Cela pourrait paraître étonnant que le départ, à cet âge, d’un haut responsable militaire puisse ainsi occuper l’opinion commune. Oui, mais seulement si l’on oublie le rôle de l’armée dans l’avènement et la défense des régimes qui ont eu à administrer le pays et à encadrer sa société. Dans le régime actuel, l’âge, loin de représenter un paradoxe pour les détenteurs de hautes responsabilités, est un indicateur de conformité politique. La retraite y constitue une voie d’éviction parmi d’autres.
Le général Mediène figurait le DRS, pièce maîtresse du “système”. Et sur fond de “luttes au sommet”, inlassablement glosées, c’est son “pouvoir” qui était donc à l’épreuve. D’un autre côté, le non-averti ne sait s’il faut se réjouir ou s’inquiéter de la nouvelle : comme patron du DRS qu’il a fini par personnaliser, il incarne le versant le plus effrayant de ce système, mais symbolisait aussi, en ces temps de précarité politique, la vigilance et l’efficacité sécuritaires qui
rassurent.
Depuis l’été 2013 que les services du DRS font l’objet de restructuration, de révocation et de nomination, l’opinion s’efforce de trouver un sens politique à ces mesures. Les justifications “techniques” émises, à l’occasion, par quelques porte-parole du pouvoir, sans être totalement aberrantes, ne l’ont pas convaincue. L’argument de la “démilitarisation” de la politique n’a pas non plus pris, en particulier parce que la hiérarchie de l’ANP ne s’est pas privée d’interventions politiques, par la voix de son chef d’état-major et à des moments politiques sensibles. “Démilitariser”, ce n’est pas remplacer une influence occulte par une franche intrusion, même intermittente.

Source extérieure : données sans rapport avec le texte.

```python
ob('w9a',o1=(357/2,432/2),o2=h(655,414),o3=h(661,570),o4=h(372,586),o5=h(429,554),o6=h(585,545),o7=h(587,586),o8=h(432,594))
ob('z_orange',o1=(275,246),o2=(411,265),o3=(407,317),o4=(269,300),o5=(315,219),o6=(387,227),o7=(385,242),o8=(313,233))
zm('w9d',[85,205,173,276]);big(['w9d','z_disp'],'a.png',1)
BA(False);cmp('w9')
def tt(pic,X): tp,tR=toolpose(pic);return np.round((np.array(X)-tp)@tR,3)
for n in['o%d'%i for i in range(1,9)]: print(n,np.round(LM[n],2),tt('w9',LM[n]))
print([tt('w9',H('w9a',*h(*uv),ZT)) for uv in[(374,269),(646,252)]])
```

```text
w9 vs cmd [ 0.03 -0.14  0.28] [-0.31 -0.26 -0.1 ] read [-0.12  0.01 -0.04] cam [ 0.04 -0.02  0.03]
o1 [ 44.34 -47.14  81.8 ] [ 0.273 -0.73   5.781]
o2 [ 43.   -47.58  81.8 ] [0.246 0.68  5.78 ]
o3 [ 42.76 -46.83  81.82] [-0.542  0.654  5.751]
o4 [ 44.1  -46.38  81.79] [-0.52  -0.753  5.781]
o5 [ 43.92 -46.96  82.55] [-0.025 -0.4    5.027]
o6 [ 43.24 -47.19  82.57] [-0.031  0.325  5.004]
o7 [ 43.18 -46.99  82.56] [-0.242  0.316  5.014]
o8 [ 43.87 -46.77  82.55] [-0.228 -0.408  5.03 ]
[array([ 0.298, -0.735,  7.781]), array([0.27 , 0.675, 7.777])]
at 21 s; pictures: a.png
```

Peut-être que le DRS, mélange de mythes et de réalités fait de surpuissance, de récits effrayants et d’interventions salutaires, a vécu. Pas parce que le général Toufik s’en va : il n’emporte pas le DRS avec lui. Mais parce qu’il y a eu refonte de ses missions et moyens qui disparaîtront, pour certains, et se retrouveront ailleurs, pour d’autres. Mais le réaménagement n’a pas mis fin au système. Les sources possibles d’autorité politique sont connues : le droit divin, la volonté populaire ou la force. Peut-être que d’autres légitimités ont historiquement servi de béquilles provisoires à des régimes politiques, mais dans la durée, il n’a que des régimes de consentement ou des régimes de contrainte.
C’est toujours prometteur qu’il n’y est pas de position inamovible, mais le départ du général Toufik ne constitue pas une rupture avec le système.
Celui-ci n’a pas cessé d’évoluer depuis sa prise de pouvoir brutale, à la veille de l’Indépendance. Il a même réussi la conversion au multipartisme sans se transformer dans sa nature miltaro-autoritaire. L’étape historique significative reste à venir : ce sera son remplacement par un ordre démocratique. Ou par un ordre théocratique, comme le suggèrent les prémices socioculturelles les plus manifestes.